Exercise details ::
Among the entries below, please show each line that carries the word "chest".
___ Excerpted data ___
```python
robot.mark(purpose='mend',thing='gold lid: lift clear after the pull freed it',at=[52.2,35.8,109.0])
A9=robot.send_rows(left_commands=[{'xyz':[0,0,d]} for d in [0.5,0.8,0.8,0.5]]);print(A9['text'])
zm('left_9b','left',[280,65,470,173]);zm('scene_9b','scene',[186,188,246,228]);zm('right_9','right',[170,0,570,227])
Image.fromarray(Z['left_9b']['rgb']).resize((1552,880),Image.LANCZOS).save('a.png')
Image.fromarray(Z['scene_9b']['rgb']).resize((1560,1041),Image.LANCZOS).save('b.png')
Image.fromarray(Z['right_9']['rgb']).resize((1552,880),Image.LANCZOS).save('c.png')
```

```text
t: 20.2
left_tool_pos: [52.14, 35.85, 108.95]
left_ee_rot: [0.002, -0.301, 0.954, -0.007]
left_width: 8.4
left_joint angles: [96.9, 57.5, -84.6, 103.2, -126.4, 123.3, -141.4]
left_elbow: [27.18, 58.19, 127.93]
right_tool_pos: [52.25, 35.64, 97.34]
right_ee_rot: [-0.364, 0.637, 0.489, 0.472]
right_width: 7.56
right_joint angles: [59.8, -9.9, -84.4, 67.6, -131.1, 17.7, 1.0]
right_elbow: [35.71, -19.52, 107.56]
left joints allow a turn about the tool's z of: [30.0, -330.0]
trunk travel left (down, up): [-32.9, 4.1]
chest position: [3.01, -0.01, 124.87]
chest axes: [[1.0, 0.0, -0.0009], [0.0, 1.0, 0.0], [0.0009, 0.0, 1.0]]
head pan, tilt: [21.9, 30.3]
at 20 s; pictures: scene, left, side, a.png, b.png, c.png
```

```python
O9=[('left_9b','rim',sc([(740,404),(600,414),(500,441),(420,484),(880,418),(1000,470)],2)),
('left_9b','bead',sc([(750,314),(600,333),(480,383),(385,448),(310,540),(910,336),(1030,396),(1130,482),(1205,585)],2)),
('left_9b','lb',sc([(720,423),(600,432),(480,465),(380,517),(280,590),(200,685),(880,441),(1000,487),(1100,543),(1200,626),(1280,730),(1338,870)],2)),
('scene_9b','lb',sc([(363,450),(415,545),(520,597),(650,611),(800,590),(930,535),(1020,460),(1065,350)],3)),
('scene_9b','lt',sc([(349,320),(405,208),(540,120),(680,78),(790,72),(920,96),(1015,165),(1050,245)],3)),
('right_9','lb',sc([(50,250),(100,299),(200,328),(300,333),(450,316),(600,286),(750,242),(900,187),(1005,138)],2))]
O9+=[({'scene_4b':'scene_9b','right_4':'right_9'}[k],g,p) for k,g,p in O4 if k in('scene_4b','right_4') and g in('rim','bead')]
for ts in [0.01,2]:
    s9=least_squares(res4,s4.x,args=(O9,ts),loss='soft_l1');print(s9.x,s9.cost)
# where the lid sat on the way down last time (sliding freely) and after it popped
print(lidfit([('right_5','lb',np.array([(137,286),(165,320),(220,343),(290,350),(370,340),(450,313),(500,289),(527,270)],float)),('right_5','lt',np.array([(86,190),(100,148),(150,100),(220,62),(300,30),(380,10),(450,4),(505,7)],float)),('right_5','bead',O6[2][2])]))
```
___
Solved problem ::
chest position: [3.01, -0.01, 124.87]
chest axes: [[1.0, 0.0, -0.0009], [0.0, 1.0, 0.0], [0.0009, 0.0, 1.0]]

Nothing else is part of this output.